Perhaps you could close your eyes?


Yeh, but then I wouldn't know when to open them to study her hand motions.

PS - I do like Turek, just don't care for the 1950's HiFi sound, (wish they would digitally clean them up). Feltsman is not bad and Till Fellner has a certain charm. Love Fou Ts'ong's Scarlatti & Handel. But the Bach boomerang keeps returning to Gould.

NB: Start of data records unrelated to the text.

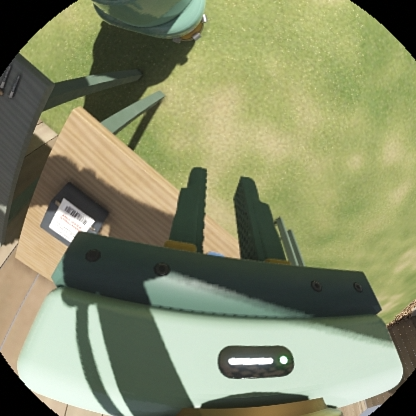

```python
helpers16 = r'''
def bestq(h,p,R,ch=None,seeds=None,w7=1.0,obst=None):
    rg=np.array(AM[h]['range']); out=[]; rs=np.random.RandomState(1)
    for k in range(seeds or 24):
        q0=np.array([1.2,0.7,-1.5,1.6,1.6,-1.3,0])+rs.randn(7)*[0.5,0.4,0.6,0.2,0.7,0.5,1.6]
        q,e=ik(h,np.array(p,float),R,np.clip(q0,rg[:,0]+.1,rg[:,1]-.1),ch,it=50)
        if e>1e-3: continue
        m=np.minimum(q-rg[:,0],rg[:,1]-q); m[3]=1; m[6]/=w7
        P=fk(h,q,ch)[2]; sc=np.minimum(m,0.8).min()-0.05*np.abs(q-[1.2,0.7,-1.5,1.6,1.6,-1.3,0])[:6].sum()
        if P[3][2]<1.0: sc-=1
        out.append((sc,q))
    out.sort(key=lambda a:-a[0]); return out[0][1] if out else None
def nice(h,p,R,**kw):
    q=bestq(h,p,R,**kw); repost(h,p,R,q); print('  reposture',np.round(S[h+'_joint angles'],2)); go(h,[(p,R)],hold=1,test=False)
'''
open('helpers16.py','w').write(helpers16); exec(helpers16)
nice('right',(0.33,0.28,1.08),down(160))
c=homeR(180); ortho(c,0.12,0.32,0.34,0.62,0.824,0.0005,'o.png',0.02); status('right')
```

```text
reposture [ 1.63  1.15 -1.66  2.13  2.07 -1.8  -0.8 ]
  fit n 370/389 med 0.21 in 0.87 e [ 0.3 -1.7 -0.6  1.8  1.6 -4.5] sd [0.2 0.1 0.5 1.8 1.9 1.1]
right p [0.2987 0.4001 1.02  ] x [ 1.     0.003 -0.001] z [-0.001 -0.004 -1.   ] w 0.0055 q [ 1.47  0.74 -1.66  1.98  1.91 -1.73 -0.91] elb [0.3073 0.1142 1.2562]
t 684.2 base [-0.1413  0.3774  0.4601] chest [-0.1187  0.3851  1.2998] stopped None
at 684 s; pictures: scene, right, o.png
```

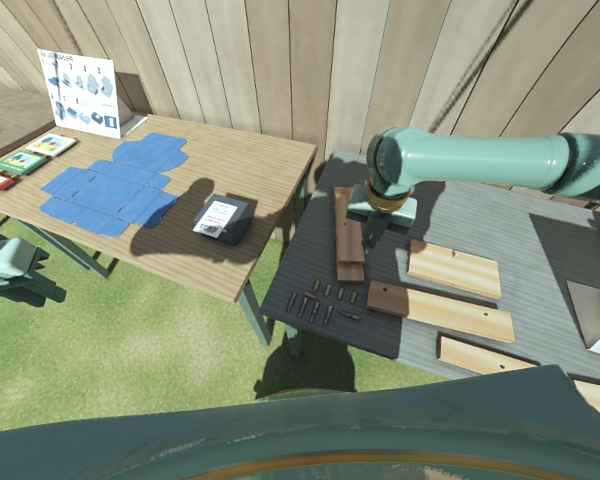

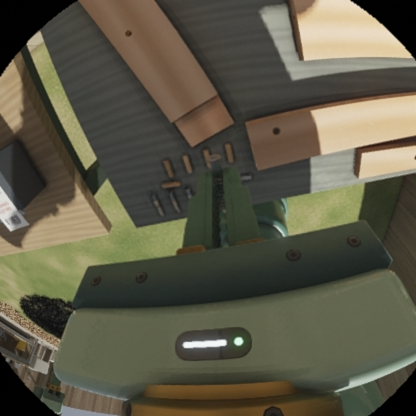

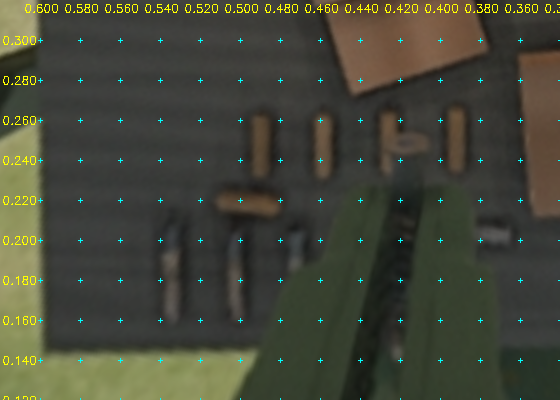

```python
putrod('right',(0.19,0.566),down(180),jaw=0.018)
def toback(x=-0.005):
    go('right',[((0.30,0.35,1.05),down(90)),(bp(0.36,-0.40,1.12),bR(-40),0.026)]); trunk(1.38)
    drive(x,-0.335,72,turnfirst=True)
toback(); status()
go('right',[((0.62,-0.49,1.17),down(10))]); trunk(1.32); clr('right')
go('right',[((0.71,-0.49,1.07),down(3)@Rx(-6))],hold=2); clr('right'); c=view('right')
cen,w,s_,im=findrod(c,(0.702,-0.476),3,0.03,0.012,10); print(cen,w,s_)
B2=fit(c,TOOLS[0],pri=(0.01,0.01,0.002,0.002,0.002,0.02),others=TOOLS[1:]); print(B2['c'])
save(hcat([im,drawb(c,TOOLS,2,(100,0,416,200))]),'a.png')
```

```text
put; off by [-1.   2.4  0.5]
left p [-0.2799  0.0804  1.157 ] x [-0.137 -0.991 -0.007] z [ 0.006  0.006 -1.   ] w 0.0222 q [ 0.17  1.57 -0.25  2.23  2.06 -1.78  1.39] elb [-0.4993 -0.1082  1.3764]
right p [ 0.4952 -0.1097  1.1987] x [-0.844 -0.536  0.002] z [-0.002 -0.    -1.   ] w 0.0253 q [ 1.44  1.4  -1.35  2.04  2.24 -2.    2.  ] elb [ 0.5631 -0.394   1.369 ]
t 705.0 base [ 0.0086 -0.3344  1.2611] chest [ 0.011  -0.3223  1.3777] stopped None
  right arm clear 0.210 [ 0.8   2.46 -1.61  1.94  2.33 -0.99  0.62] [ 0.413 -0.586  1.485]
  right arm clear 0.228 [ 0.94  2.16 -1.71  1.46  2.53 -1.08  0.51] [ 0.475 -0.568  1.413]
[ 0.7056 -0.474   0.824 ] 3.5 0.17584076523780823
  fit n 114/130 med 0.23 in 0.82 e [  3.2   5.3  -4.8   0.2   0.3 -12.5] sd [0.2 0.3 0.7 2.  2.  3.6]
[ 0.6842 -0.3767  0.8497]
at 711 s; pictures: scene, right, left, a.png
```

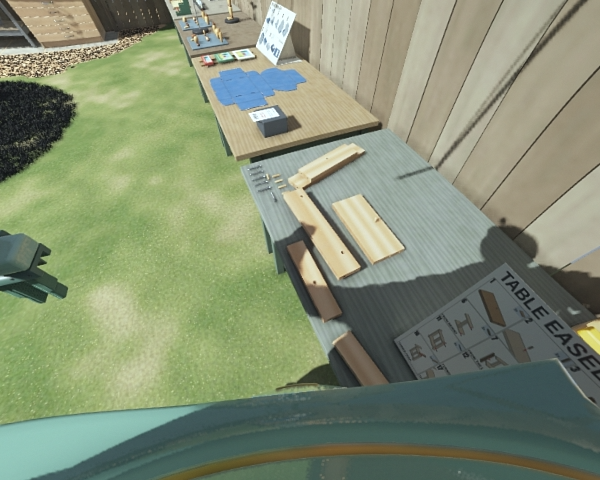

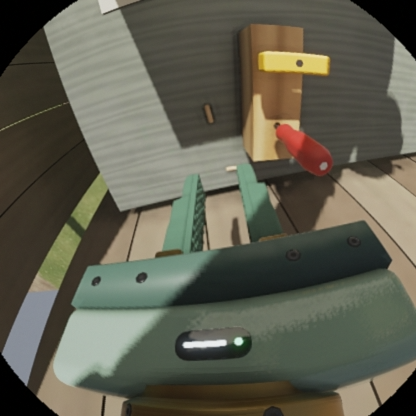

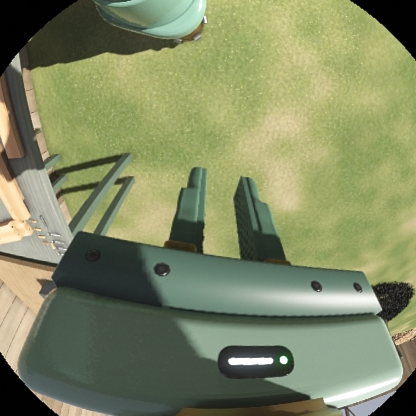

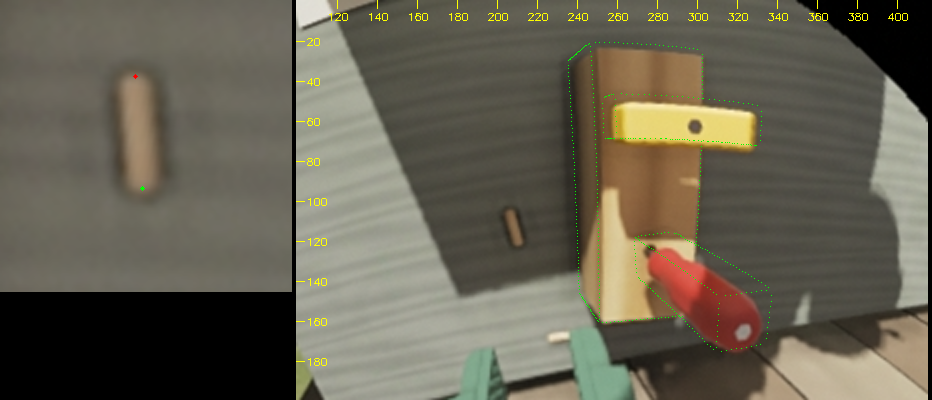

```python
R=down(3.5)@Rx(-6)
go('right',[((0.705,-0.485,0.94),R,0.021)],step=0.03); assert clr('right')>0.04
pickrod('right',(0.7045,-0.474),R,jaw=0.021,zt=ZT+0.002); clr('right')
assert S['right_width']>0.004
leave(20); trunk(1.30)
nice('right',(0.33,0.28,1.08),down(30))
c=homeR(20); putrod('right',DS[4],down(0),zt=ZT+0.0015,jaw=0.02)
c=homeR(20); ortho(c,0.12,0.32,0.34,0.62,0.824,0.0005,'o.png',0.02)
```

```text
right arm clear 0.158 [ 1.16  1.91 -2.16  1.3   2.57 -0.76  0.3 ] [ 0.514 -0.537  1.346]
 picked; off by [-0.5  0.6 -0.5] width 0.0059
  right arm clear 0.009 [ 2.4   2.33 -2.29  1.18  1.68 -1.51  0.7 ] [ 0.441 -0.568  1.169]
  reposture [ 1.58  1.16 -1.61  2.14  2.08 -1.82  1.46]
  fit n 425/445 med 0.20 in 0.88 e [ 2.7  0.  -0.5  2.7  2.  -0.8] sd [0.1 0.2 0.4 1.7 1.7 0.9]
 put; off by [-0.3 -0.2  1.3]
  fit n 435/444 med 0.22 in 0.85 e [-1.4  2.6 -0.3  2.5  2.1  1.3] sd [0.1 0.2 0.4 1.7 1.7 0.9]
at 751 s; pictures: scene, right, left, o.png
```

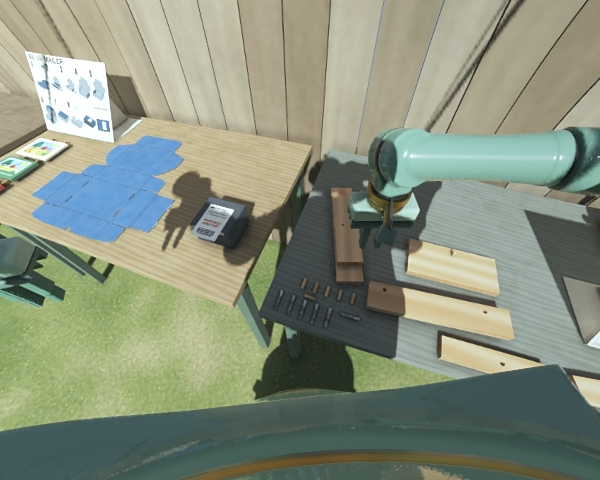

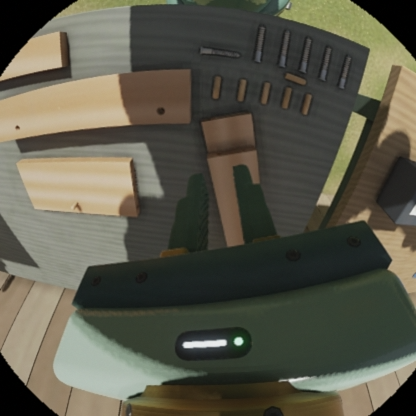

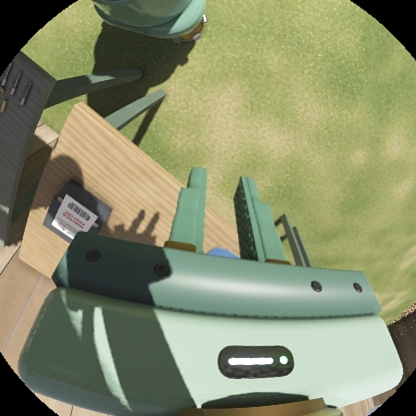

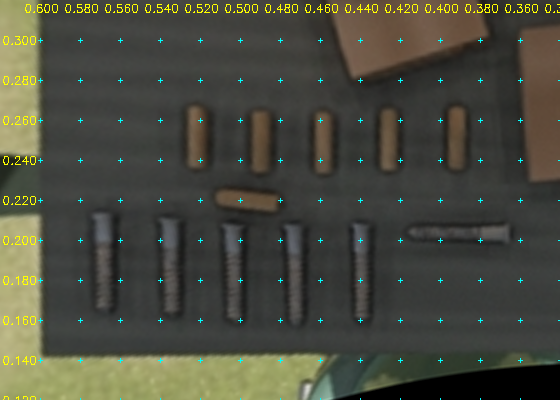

PSS- I do enjoy watching the techniques of the master pianists on YouTube. Just finished watching Lazar Berman - WOW!, (he sit very near the piano and rather far back on the bench). It is interesting to see Gould and how he sits very low to minimize upper arm motion while placing the weight on his forearms to maximize finger control, (and with relatively flat fingers too). Horowitz plays with relatively flat fingers as well. There is a great clip of Marcus Roberts playing Rhapsody in Blue with the Berliner Philharmoniker led by Ozawa - a true study of hand motion. The early Argerich Chopin pieces are wonderful studies - Brilliant!

Hewitt's "Bach Performance on the Piano" excerpts are very good, (but gosh-darn, only if they didn't show her painful facial expressions they would be better). I wish there were more youtubes from master pianists describing their techniques and approaches ala Hewitt's excerpts.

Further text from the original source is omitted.